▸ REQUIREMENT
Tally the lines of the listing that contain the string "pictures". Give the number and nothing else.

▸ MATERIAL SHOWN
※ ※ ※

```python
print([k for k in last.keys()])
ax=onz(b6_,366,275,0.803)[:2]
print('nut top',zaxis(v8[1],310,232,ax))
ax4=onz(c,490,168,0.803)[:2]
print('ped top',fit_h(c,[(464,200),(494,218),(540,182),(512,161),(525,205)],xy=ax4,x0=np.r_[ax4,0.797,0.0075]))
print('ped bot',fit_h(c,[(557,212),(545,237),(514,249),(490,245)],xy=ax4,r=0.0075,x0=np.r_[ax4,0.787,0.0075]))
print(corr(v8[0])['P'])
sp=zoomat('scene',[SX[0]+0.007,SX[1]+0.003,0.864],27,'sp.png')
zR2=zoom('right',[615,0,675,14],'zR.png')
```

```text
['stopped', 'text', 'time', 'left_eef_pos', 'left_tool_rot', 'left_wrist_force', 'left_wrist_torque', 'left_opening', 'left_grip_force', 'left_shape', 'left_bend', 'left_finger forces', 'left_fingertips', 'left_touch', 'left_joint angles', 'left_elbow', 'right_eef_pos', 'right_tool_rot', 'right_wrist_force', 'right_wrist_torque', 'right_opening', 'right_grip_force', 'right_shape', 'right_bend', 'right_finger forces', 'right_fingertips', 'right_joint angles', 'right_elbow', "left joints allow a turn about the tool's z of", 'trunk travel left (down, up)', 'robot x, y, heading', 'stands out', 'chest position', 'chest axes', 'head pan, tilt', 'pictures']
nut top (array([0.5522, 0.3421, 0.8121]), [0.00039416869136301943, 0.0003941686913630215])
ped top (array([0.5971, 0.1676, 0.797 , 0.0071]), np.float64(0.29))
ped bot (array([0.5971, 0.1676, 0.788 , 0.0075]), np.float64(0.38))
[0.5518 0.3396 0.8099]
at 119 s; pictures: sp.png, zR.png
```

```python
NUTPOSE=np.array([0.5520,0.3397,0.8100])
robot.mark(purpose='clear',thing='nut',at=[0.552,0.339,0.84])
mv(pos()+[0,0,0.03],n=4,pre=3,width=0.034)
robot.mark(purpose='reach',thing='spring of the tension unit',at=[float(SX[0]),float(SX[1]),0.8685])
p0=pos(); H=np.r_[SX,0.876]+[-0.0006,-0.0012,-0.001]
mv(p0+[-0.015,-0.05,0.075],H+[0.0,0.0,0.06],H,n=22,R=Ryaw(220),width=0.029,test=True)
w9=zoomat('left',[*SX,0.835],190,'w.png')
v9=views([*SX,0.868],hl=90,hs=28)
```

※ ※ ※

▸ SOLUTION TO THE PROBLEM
2